Research: tumor suppressing protein associated with CHARGE syndrome -
CHARGE, which affects babies 1 to 10,000, is an acronym whose letters show up at some of the most common symptoms of the condition :. coloboma of the eye, heart defects, choanal atresia, retarded growth and / or development, genital and / or urinary abnormalities, and abnormalities of the ear and deafness
to originally, the researchers examined the tumor -suppressive properties of the protein, called p53, not to investigate developmental disorders. But when a mouse model developed a strange set of shortcomings, researchers followed a trail of clues that led them to bind p53 with CHARGE syndrome.

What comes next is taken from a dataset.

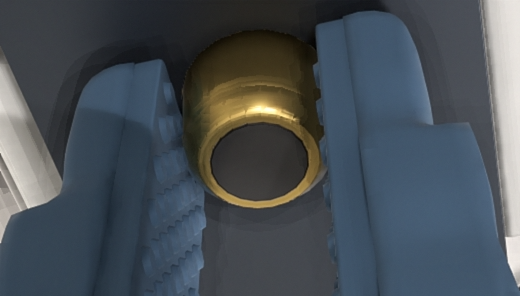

"It was a surprise and very intriguing," said Jeanine Van Nostrand, PhD, lead author of a paper describing the research and a former graduate student at Stanford, now at the Salk Institute for Biological Studies . "P53 has never been shown before to have a role in CHARGE."
The document will be published online Aug. 3 in Nature . The lead author is Laura Attardi, PhD, professor of radiation oncology and of genetics.

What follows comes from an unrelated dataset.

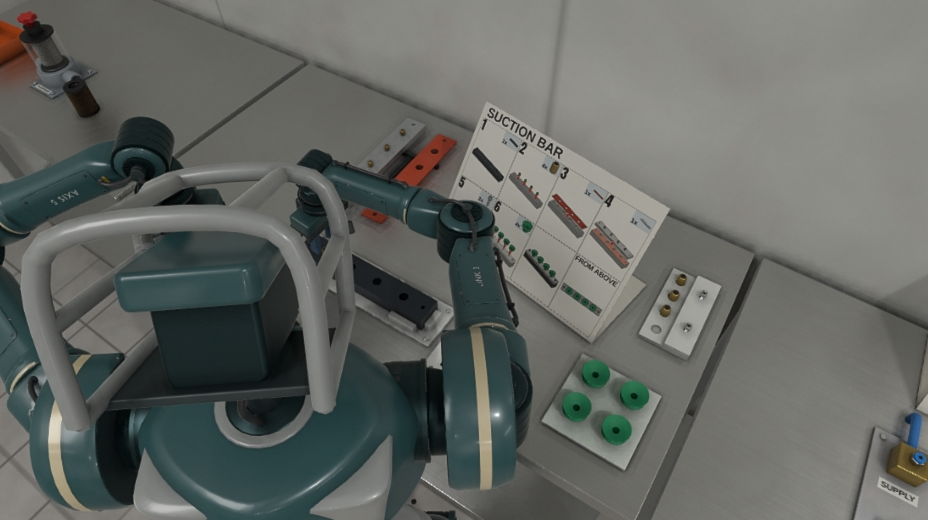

cellular quality control regulator
Researchers originally created a mouse model that expressed a mutated form of the protein, known as p53, p53 to investigate behavior in tumor suppression. Mice expressing only the mutated protein survived. But to their surprise, the heterozygous mice, or those with one copy of the mutated p53 and one normal copy, developed symptoms of LOAD and death in utero.
p53 is a cellular quality control regulator. When he sees a sick cell, it activates other proteins to kill the cell or stop its division. In a human being in development or mouse, other p53 proteins therefore extinguish it does not kill inadvertently important cells. The mutated form of p53 was created by researchers off off-switch, but it also may not communicate with other proteins to trigger cell death. Therefore, a mouse containing only mutated p53 survived to adulthood.

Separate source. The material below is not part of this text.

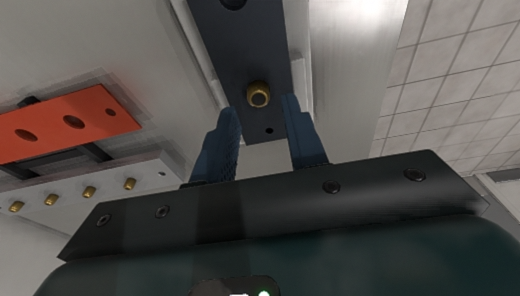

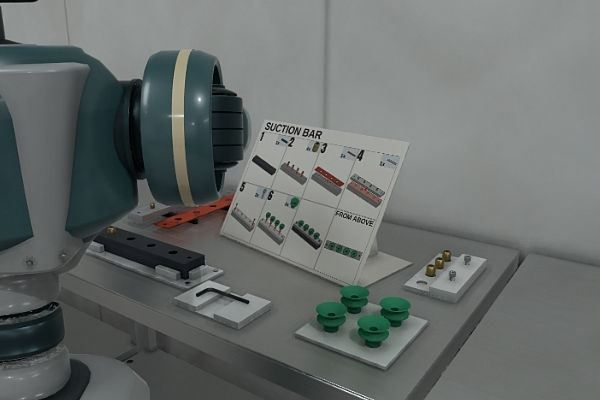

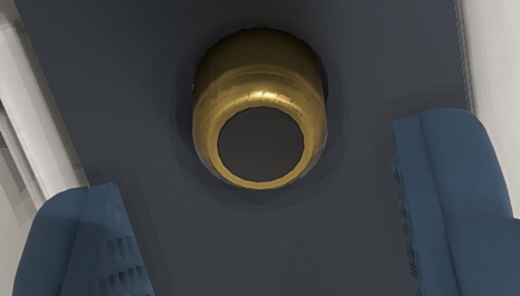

However, when the mice had a copy of a mutated p53 gene and one normal copy, hybrids formed resulting proteins. These hybrid proteins p53 could not be extinguished, but they retained the ability to trigger cell death. Interestingly, these proteins affected certain types of cells, causing symptoms of LOAD. The results suggest that p53 may play a role in other developmental disorders, Attardi said.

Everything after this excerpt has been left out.